Un volet social inefficace
La mobilisation de ce mardi 13 avril sera également l'occasion de faire le bilan d'un des dispositifs prévus par cette loi de 2016 : le parcours de sortie de la prostitution. Un "volet social" compris dans la loi, dont le principe consiste à proposer auxs personnes qui souhaitent arrêter cette activité de bénéficier d'un accompagnement. "Elles peuvent faire appel à une association agréée qui remplit tout un dossier complexe. Une commission départementale peut ensuite allouer à cette personne une allocation de 330 euros par mois, avec une obligation d'arrêter de se prostituer" explique Antoine. "Au moment du vote de la loi, les parlementaires estimaient à 1500 le nombre de parcours de sortie par an. Dans la réalité, c'est un échec : on en compte environ 560 depuis 2016. On est très loin du compte." Ce qui n'étonne pas Christine, qui ne connaît aucune candidate pour ce type de contrat "Qui peut vivre avec juste 300 euros par mois? "commente-t-elle.
Une tendance dangereuse à s'isoler
Nora Martin-Janko, coordinatrice de mission "travail du sexe" à Médecins du Monde confirme toutes ces difficultés, constatées au quotidien sur le terrain. Aux conséquences sur la santé et la précarité, elle ajoute un dernier effet négatif de la loi actuelle: la tendance à l'isolement. "Pour tenter de contourner cette loi, et entrer tout de même en contact avec les clients, elles fuient notamment les nombreux arrêtés préfectoraux applicables dans plusieurs villes. C'est le cas à Lyon où il en existe beaucoup, notamment interdisant le stationnement. Elles vont donc se replier dans des lieux plus isolés, en périphérie, au fond des bois, ou bien tout simplement se replier sur internet." Ce qui les éloigne de toute aide potentielle. "Dans ces lieux, c'est beaucoup plus difficile pour les associations comme nous de les contacter, en fait. Et donc d'assurer un accompagnement. Quand elles ont des besoins médicaux, elles ne nous trouvent plus forcément. Quand elles se retrouvent en danger, elles ne trouvent plus d'aide immédiate."

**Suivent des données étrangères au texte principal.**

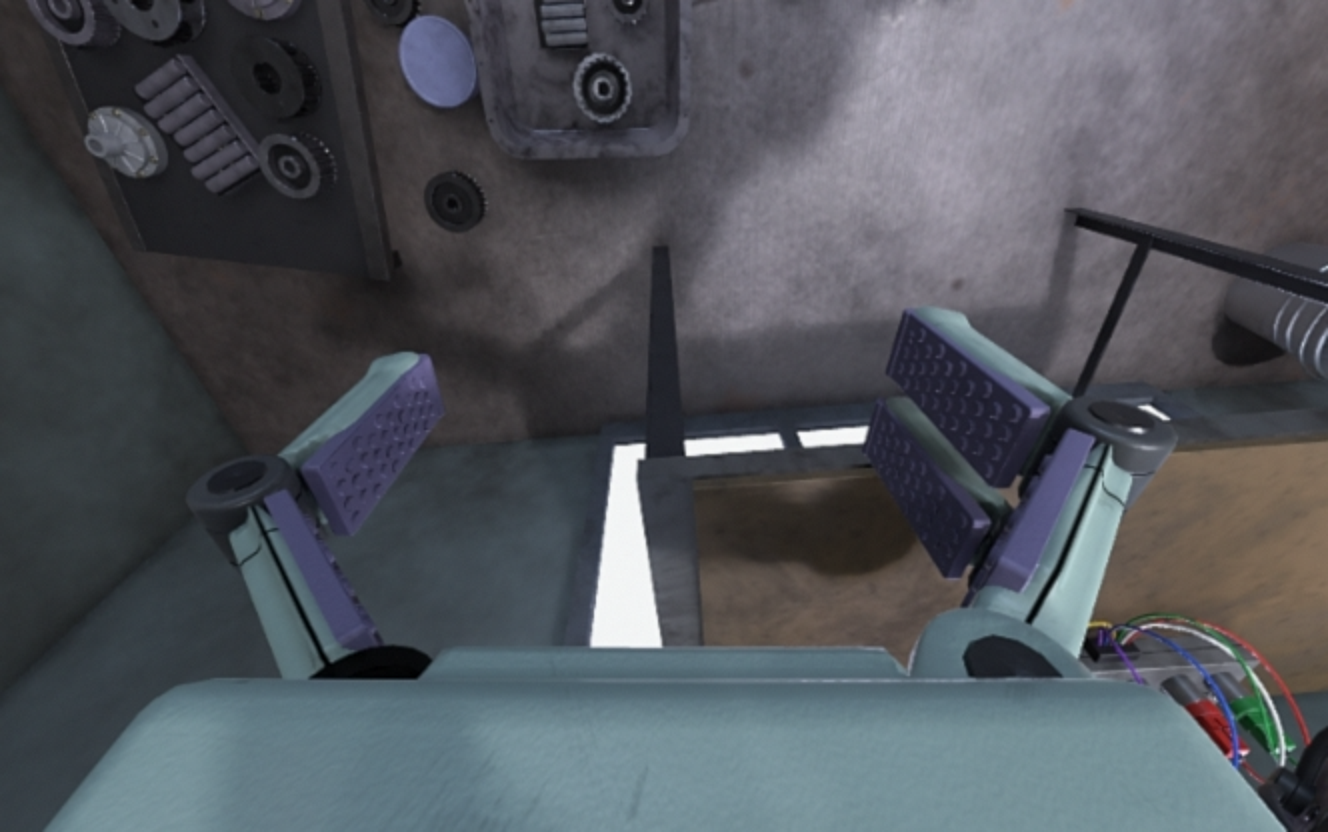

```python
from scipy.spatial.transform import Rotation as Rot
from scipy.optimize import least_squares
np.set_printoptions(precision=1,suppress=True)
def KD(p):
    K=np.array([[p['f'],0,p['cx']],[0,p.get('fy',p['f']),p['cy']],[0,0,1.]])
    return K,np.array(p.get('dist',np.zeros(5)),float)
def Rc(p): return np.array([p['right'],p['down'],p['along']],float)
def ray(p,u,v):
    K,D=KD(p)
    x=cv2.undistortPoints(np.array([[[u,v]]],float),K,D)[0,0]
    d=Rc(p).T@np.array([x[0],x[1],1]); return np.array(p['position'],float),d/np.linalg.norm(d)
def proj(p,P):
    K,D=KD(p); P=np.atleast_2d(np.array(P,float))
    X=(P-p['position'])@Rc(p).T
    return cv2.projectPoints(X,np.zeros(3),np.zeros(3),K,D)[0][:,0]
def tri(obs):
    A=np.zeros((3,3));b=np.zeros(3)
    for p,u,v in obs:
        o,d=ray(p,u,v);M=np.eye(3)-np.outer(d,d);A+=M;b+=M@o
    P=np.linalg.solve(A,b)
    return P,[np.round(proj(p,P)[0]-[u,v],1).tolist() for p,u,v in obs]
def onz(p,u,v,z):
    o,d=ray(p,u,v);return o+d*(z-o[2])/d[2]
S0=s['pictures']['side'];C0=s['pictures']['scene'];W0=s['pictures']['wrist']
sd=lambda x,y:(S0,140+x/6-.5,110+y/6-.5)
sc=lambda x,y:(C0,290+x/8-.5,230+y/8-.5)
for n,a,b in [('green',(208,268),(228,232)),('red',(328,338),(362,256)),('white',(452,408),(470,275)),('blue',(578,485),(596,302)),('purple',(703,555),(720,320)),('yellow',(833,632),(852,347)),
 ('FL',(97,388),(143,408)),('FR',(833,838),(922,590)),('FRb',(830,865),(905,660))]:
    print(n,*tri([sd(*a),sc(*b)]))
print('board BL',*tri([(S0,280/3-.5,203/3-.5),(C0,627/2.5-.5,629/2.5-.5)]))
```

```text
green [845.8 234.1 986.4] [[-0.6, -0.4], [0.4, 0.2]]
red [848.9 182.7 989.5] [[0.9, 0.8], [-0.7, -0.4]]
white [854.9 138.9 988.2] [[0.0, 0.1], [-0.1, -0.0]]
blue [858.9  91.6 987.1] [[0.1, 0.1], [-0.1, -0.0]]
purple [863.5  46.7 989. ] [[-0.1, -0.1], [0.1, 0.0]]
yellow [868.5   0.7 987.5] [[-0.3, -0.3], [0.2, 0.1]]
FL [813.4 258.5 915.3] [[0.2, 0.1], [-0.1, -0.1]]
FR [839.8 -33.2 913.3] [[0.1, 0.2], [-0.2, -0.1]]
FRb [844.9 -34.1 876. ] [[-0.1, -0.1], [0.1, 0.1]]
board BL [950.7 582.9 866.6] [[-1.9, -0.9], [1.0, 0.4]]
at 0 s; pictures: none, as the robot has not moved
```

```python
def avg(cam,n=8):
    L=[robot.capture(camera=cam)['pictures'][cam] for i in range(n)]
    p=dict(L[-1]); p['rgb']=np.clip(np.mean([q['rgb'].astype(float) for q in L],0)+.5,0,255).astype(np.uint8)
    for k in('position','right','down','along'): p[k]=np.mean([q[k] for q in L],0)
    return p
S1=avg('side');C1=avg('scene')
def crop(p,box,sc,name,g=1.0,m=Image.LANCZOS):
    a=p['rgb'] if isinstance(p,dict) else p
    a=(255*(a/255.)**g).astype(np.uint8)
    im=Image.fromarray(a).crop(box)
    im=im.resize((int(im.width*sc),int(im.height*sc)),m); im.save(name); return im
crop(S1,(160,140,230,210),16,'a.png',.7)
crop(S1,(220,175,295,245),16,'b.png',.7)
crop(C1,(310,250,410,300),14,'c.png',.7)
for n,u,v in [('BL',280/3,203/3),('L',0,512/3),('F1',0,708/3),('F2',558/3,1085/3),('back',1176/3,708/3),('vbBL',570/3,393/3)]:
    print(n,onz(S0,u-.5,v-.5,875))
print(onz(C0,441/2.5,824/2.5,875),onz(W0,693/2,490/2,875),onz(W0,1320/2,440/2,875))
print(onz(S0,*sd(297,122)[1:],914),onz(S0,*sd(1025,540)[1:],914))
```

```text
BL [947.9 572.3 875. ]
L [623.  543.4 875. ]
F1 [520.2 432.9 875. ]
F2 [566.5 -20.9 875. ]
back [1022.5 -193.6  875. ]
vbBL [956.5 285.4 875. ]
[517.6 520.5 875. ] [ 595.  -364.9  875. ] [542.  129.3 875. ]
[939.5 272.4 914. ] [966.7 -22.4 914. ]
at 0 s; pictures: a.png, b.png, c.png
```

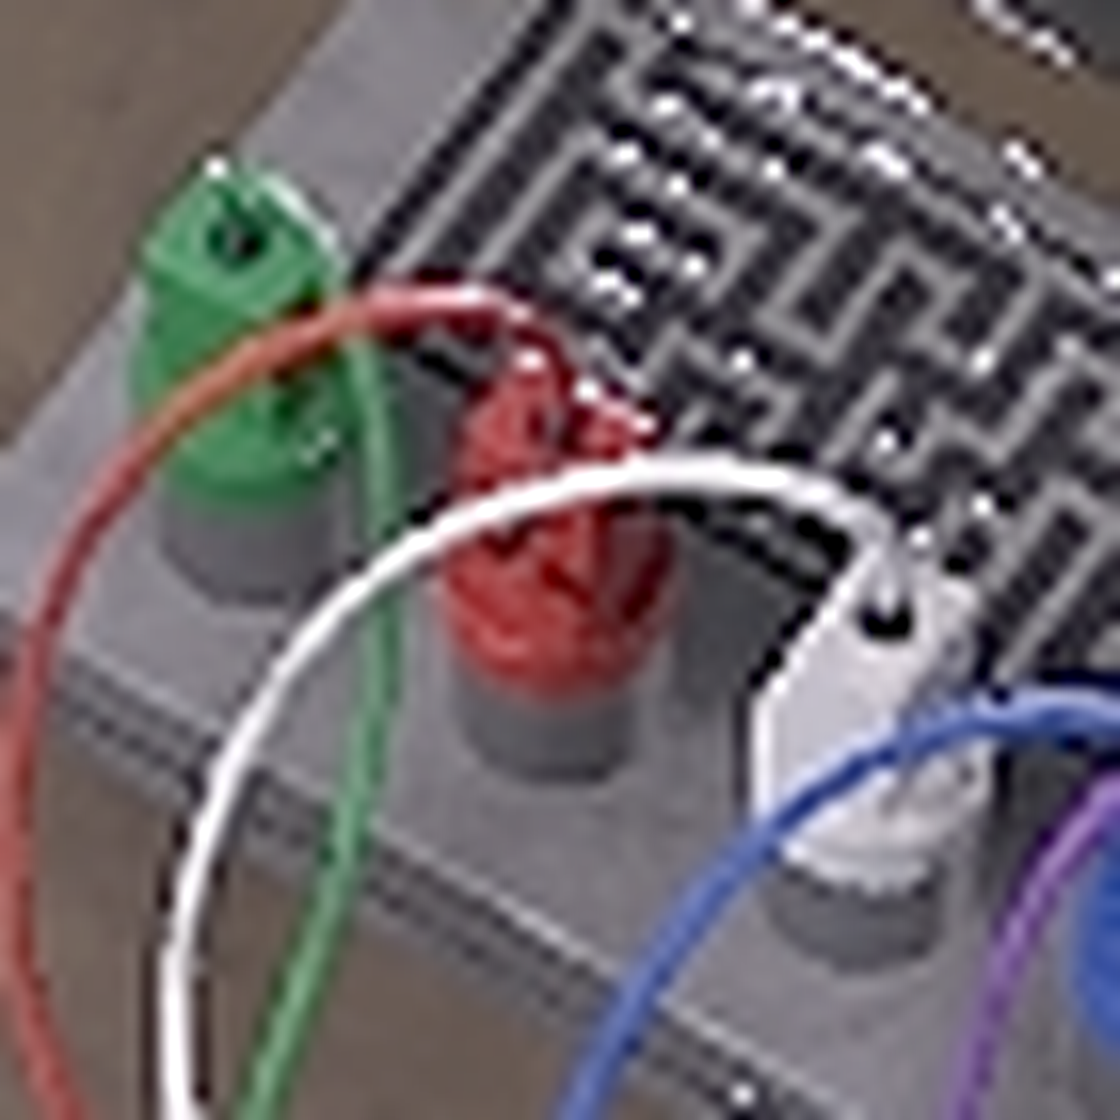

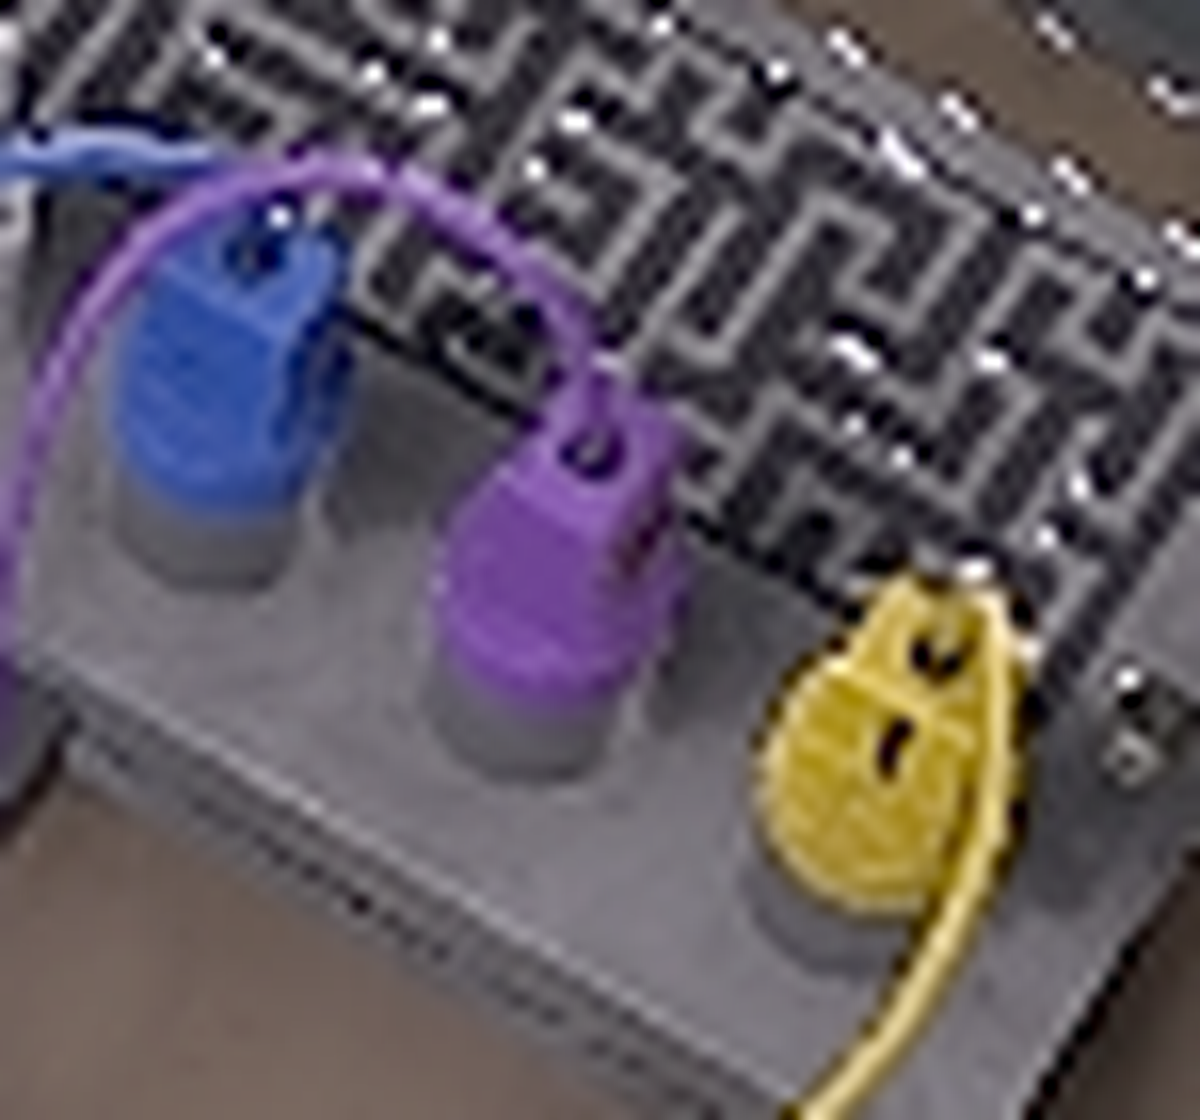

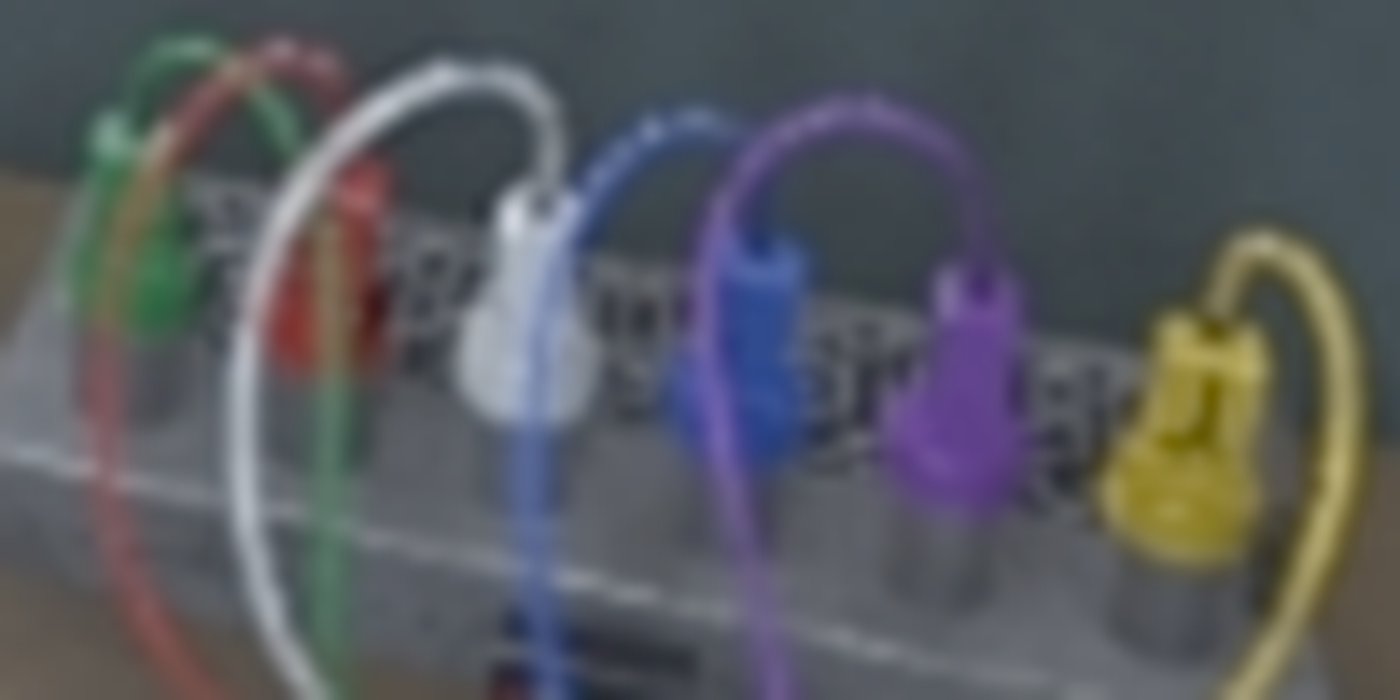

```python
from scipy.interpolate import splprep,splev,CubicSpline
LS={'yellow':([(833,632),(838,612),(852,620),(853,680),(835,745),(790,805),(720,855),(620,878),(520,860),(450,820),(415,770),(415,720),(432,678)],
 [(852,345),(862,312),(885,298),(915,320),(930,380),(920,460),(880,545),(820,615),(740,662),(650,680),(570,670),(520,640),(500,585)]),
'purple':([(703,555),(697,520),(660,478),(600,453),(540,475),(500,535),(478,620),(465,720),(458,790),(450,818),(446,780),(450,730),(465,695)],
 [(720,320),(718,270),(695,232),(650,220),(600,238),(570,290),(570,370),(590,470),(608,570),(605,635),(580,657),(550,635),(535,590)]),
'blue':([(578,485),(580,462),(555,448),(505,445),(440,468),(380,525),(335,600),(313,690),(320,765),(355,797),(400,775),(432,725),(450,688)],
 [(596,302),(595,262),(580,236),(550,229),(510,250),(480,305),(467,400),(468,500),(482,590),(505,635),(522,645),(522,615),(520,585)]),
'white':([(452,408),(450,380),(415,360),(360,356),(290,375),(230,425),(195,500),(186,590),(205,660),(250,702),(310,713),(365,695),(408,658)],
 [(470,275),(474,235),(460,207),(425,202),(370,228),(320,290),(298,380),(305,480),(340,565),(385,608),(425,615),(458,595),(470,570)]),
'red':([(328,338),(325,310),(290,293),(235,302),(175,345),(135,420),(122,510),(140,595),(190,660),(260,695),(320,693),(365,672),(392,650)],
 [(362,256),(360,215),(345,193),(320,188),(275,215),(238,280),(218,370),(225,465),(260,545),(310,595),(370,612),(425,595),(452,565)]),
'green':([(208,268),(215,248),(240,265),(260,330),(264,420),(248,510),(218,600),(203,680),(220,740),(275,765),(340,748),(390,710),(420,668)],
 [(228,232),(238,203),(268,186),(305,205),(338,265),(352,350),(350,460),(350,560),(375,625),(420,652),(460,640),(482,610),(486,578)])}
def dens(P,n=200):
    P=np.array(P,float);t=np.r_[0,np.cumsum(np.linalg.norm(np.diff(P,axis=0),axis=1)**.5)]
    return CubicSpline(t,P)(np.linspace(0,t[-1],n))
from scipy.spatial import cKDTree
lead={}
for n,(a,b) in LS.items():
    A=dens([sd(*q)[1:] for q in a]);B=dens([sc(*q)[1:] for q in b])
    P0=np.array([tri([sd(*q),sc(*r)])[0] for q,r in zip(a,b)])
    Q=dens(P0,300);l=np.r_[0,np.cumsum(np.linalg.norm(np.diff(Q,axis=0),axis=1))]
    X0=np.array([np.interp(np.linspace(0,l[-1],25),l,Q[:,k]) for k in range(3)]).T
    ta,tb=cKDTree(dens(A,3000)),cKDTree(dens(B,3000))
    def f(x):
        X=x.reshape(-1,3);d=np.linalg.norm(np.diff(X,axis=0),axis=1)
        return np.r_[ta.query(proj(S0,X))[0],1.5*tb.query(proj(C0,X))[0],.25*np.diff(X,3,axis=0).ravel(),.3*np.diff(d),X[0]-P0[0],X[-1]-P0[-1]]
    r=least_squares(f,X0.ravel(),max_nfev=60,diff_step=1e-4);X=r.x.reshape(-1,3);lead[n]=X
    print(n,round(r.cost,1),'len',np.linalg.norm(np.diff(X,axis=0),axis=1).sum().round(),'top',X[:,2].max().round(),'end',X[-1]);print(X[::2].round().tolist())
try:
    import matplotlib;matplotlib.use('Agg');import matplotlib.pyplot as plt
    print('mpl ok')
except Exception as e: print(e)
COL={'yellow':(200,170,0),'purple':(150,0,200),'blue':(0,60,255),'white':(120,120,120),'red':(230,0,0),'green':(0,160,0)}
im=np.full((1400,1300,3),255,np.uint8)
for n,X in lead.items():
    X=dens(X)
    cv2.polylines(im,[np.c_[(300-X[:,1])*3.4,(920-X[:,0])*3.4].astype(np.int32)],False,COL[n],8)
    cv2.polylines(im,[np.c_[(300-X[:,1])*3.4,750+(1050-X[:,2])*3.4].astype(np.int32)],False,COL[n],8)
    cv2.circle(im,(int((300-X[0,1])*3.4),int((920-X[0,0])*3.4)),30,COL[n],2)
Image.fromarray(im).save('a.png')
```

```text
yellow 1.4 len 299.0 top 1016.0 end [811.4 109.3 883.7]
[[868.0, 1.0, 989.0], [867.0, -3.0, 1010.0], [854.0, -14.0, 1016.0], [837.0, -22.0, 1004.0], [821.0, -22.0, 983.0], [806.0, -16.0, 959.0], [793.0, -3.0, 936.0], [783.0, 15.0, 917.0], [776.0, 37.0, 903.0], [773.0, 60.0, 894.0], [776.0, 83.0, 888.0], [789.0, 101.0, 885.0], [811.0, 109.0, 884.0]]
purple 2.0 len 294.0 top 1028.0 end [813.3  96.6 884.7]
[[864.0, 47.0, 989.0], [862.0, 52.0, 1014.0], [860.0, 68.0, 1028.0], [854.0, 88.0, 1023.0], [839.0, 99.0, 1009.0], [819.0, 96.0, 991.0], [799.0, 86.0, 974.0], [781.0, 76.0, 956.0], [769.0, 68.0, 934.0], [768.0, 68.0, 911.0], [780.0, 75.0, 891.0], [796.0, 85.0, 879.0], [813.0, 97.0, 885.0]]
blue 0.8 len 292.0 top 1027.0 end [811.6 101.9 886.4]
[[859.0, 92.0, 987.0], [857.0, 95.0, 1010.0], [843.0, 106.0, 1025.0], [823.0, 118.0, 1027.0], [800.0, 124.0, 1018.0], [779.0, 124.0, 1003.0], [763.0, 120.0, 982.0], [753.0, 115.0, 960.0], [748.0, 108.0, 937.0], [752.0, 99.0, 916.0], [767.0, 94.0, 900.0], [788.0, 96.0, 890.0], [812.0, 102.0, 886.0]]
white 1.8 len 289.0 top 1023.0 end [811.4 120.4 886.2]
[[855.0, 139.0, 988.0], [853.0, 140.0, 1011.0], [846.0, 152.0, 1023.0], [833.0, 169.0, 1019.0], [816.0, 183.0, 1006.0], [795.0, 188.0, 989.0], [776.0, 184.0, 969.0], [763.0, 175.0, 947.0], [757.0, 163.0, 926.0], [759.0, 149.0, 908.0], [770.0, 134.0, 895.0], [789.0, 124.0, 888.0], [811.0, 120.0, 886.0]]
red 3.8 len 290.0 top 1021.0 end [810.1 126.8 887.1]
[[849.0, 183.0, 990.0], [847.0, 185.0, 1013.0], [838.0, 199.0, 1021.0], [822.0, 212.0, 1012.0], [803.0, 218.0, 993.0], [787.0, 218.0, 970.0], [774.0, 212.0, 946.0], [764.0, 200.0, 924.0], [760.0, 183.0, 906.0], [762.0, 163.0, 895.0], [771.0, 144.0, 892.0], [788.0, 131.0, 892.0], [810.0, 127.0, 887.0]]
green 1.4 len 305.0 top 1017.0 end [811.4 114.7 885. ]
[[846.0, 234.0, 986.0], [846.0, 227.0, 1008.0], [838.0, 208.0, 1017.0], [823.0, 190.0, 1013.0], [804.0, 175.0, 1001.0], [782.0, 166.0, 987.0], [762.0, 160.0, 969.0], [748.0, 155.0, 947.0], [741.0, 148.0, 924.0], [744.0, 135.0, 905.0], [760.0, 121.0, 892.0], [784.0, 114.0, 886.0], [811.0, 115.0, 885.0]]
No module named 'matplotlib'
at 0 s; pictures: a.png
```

Obtenir l'abrogation et la dépénalisation
Pour remédier à cette tendance, Médecins du Monde réclame l'abrogation de la pénalisation des clients. "Nous plaidons clairement pour une dépénalisation du travail du sexe." ajoute Nora. "Tout ce qui criminalise les personnes les empêche de faire valoir leurs droits, et de protéger leur santé." Christine, elle, espère davantage. "Nous, ce que l'on demande, c'est le droit commun. On en a vraiment marre des lois spécifiques. On veut être considérées comme tous les travailleurs. Pouvoir, par exemple, communiquer sur nos services, travailler ensemble." Une vraie liberté qui, pour l'heure, n'est absolument pas envisagée par les législateurs.